- Directed by: Mario Caiano
- Screenplay by: Mario Amendola; Alfonso Brecia]; Albert Valentin;
- Story by: Mario Amendola; Alfonso Brecia; Albert Valentin;
- Starring: Mark Forest; Marilu Tolo; Elisabetta Fanti; Robert Hundar;
- Cinematography: Pier Ludovico Pavoni
- Edited by: Nella Nannuzzi
- Music by: Carlo Franci
- Release date: 26 March 1964 (Italy);
- Running time: 103 minutes
- Countries: Italy; France;

= The Terror of Rome Against the Son of Hercules =

The Terror of Rome Against the Son of Hercules (Maciste, gladiatore di Sparta) is a 1964 peplum film directed by Mario Caiano and starring Mark Forest and Marilù Tolo.

== Plot ==
The hero Maciste suffers with the Christians the persecution from the Roman Empire. He, as a Spartan gladiator, falls in love with a young Christian and must save her from his condemnation in the arena. Maciste makes a desperate attempt to save the Christians.

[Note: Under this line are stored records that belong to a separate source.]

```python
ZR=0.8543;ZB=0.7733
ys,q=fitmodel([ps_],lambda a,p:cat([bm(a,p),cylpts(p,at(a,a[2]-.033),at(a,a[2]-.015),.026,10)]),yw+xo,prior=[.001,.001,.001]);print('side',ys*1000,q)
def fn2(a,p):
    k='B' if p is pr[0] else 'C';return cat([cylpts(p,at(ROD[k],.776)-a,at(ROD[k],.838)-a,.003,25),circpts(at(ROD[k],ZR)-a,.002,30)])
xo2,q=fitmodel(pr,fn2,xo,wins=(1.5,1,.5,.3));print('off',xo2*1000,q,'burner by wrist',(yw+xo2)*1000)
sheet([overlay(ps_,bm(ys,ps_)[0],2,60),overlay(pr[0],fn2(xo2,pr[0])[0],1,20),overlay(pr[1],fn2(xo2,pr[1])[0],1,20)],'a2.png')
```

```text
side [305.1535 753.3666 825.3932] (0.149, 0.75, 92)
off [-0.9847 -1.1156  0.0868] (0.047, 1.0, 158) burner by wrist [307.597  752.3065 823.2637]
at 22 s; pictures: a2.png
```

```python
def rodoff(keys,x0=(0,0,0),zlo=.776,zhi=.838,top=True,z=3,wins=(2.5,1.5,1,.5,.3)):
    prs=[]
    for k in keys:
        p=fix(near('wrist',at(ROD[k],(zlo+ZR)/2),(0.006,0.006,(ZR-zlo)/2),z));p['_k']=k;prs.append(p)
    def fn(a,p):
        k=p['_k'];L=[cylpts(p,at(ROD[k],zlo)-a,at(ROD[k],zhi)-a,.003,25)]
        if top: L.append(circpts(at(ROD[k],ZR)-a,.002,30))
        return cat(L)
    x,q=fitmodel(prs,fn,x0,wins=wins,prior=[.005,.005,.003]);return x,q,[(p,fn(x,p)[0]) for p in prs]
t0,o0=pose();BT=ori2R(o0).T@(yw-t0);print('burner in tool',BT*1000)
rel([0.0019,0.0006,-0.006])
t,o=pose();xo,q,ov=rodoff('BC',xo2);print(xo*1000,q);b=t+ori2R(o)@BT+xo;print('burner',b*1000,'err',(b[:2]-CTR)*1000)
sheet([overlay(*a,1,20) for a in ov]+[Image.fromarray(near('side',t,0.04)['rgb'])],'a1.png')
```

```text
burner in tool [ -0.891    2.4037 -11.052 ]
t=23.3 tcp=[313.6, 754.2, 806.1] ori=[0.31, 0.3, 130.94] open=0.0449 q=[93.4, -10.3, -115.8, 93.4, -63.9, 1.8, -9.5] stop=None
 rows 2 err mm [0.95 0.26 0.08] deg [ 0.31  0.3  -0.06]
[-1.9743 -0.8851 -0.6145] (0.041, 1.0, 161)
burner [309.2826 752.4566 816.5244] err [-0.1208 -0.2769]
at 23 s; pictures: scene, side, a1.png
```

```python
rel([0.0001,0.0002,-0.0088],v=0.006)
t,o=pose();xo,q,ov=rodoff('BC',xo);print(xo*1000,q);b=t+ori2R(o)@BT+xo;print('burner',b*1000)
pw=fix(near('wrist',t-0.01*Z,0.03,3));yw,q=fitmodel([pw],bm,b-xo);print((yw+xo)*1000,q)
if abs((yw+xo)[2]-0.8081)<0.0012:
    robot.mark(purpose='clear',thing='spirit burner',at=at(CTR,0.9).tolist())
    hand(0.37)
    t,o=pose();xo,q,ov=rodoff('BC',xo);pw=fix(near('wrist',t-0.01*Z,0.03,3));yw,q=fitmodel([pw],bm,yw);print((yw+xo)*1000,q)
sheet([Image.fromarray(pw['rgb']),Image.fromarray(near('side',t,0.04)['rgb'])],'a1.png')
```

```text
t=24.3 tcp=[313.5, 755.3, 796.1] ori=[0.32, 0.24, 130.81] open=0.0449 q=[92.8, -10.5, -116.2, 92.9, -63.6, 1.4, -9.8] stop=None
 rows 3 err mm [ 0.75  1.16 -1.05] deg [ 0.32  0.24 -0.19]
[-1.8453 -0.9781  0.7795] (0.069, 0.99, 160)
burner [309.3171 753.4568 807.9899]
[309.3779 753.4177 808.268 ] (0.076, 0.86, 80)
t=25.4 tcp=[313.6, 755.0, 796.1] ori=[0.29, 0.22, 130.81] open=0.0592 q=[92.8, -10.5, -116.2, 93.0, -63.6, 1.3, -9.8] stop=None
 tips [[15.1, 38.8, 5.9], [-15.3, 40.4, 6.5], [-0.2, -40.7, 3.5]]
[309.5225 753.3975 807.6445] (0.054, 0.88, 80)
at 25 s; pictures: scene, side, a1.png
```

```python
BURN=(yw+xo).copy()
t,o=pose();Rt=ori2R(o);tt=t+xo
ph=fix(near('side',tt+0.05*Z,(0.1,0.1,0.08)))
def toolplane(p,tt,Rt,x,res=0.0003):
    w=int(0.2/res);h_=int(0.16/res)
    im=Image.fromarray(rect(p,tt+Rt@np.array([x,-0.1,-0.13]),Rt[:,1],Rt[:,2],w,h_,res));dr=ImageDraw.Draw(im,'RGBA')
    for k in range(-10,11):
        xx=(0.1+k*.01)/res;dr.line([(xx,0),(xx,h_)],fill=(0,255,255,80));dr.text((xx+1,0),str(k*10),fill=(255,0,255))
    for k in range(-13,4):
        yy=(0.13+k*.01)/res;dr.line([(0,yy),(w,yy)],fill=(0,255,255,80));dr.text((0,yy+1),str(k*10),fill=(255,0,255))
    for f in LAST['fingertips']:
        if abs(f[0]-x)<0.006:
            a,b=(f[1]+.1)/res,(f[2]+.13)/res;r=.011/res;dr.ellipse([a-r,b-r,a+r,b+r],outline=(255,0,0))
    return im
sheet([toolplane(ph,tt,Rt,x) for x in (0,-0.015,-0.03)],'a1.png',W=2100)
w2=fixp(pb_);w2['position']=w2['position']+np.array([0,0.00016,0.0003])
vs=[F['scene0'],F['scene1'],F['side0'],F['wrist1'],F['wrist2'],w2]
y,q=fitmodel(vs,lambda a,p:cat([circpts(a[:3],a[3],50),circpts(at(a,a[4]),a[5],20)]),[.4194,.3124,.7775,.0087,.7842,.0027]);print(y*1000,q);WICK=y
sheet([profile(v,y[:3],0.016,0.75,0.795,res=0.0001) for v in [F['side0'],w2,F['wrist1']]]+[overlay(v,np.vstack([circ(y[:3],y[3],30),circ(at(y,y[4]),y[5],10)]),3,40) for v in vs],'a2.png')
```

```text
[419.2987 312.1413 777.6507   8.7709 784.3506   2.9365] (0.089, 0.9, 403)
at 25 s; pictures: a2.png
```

He will have to win monsters and gladiators to get the victory and stay with his beloved.

== Cast ==

- Mark Forest as Maciste
- Marilù Tolo as Olympia
- Elisabeth Fanty as Livia
- Robert Hundar as Zefatius
- Giuseppe Addobbati as Marcellus
- Franco Cobianchi as Vitellius
- Ferruccio Amendola as Dammatius
- Jacques Stany as Epialtus

==See also==
- List of Italian films of 1964

==Release==
The Terror of Rome Against the Son of Hercules was released in Italy on March 26, 1964. It was released on home video by Something Weird Video.